После смерти Коли и кражи сына меня непросто было вызволить из отчаяния, непросто было поддержать письмами. Не признав за письмами Бориса их чрезвычайной важности, я сама не поняла бы наших странных отношений. Читая и перечитывая его письма, я в конце концов расслышала настоятельную интонацию, адресованную потаённой природе человека: «Пойми, ты обязана жить! Это раз. Пойми, ты заядлый, проверенный радостник. Это два». Борис без устали повторял и повторял: «Ты не только мне, ты многим людям нужна, чтобы жить!»
Повязанный по рукам и ногам, заключённый человек заселял листки писем из зоны пересыщенным раствором размышлений и чувств, исповедями и даже провидениями, которые даются умеющим с головой погружаться в жизнь другого человека. Союзником молодого задора Бориса была, несомненно, полученная мною свобода, освобождение. С высоты тридцатилетнего возраста мы спорили о напастях века, толковали о достойном человеческом обществе, об устремлениях самого Человека. Я восставала, когда Борис прибегал к утопиям, но, вовлечённая в них, стала грешить ими сама. И конечно же, свобода играла здесь первую скрипку. «Месяц назад ты писала мне: „Я часто думаю, что мы живём в лаборатории жизни, где создается Человек, которого ждёт Время, от которого столько света“», – цитировал меня Борис и уточнял: «Зоркая, чуткая – да, да! И главное, что мы сами все тут являемся и реактивами, и катализаторами, и лаборантами, и производным продуктом! В лаборатории этой много дыма, душных паров и едких кислот. И Человек в нас рождается под их прожигающим ливнем в клубах гнева и любви, обид и счастья. Сверху такое прекрасное и бесстрастное небо, а внизу, в жарких сложностях, среди грязи и цветов, слёз и песен, побоев и ласки, рождается Человек в вихре красоты, рядом с кучками отбросов и блестящих бумажек. Ты так верно чуешь это вкусное, властное великолепие. И всё в тебе создано, чтобы кружить в нём, озорно кричать „страшным голосом“ от изобилия и, рассекая упругое сопротивление, взмывать вверх и плыть навстречу ветру и солнцу, призывая к тому других…» Преувеличения и пафос диктовались неприкаянной, обобранной, но всё же молодостью. Чем больше проблем у меня было – неизвестность с сыном, отсутствие профессии, преследования ГБ, – тем сильнее была потребность отрываться от реальности и земли, «взмывать вверх и плыть навстречу ветру и солнцу». Должно же было в чём-то выражать себя буйство энергии.
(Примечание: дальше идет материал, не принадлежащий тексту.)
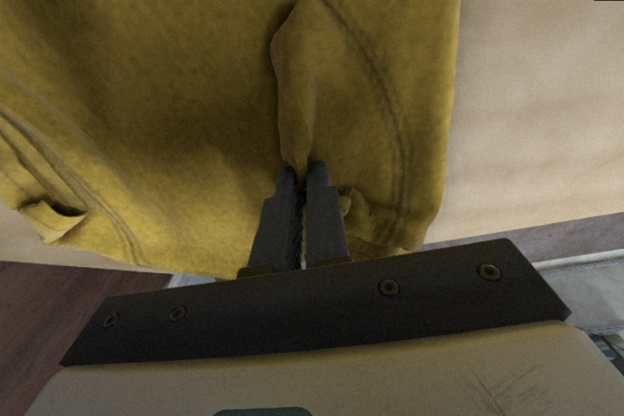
И чего только не было в тех отношениях! На Севере в концертах я читала «Девушку и Смерть» Горького. Борис изготовил горельеф из гипса: голова юноши лежала на коленях у девушки, будто сошедшей с полотен Рубенса. Я не согласилась с такой трактовкой. Приподняв двумя руками своё создание, Борис с силой расшиб его оземь в мелкие куски. Наша переписка после таких сцен обрывалась. Но я судила себя за жёсткость, за причинённую ему боль, снова шла на примирение. Однако поводы к «разночтениям» возникали снова и снова.
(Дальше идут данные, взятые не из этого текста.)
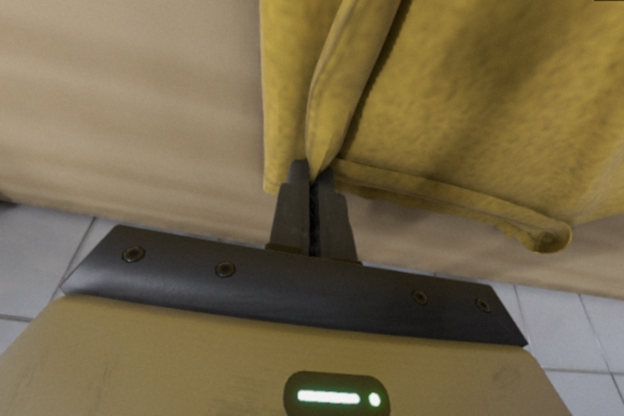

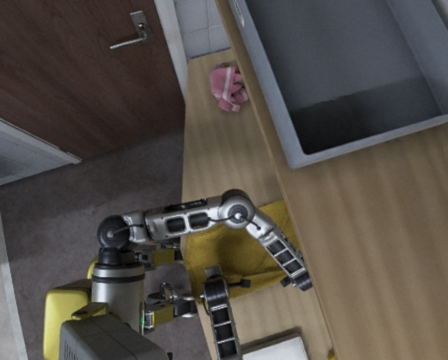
В настойчивом чувстве Бориса безусловно была какая-то нешуточная и непостижимая загадка. Мне недоставало ни опыта, ни человеческой зрелости, чтобы разобраться в ней. Мы были ровесниками, жили в одном Времени, но по-разному относились к самой природе вещей и понятий. Не Время – Бориса, а он норовил по-свойски подчинить его своим желаниям. Он сам назначал ему сроки действий. А я признавала во Времени одушевленного и верховного повелителя. Принимая мою подчинённость, оно бесцеремонно и безжалостно говорило мне: «Не жди! Для таких-то и таких твоих надежд я никогда не настану!» Или напротив: «Терпи! Явлюсь!» Я слышала Время, свято верила его языку. И оно не обманывало меня.